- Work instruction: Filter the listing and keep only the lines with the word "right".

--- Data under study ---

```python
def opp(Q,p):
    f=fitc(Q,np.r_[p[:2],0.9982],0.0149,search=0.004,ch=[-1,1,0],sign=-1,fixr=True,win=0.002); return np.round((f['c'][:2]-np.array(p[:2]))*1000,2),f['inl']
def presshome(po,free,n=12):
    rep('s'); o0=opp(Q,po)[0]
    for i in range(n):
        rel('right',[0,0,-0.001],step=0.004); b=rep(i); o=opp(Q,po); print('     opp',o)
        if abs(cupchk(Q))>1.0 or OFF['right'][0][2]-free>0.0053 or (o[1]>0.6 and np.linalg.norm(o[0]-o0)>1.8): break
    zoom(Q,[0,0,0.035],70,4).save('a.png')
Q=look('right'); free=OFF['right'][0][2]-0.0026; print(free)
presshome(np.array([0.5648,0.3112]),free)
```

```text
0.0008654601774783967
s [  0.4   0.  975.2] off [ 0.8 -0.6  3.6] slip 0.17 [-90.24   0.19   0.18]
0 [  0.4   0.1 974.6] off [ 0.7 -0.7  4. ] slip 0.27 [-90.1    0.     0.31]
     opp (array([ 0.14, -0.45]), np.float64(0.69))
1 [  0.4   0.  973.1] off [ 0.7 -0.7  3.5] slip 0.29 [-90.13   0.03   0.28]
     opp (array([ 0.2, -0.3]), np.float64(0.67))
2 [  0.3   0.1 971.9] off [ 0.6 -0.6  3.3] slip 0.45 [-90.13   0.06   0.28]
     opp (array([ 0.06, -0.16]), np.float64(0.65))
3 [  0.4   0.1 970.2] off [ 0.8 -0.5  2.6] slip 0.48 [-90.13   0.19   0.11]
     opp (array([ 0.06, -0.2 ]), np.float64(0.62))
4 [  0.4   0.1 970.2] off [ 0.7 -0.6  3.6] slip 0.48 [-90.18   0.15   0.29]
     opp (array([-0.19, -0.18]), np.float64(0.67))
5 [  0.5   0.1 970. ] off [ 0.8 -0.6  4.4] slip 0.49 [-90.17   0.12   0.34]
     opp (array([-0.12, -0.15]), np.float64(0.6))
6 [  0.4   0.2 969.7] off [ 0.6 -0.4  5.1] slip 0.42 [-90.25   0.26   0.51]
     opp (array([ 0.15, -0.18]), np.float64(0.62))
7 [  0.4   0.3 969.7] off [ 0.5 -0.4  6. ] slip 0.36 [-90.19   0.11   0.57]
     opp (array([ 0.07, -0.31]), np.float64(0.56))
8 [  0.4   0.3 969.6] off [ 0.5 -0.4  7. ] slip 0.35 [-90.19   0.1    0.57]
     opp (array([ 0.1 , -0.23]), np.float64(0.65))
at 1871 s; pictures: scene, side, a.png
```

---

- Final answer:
        rel('right',[0,0,-0.001],step=0.004); b=rep(i); o=opp(Q,po); print('     opp',o)
        if abs(cupchk(Q))>1.0 or OFF['right'][0][2]-free>0.0053 or (o[1]>0.6 and np.linalg.norm(o[0]-o0)>1.8): break
Q=look('right'); free=OFF['right'][0][2]-0.0026; print(free)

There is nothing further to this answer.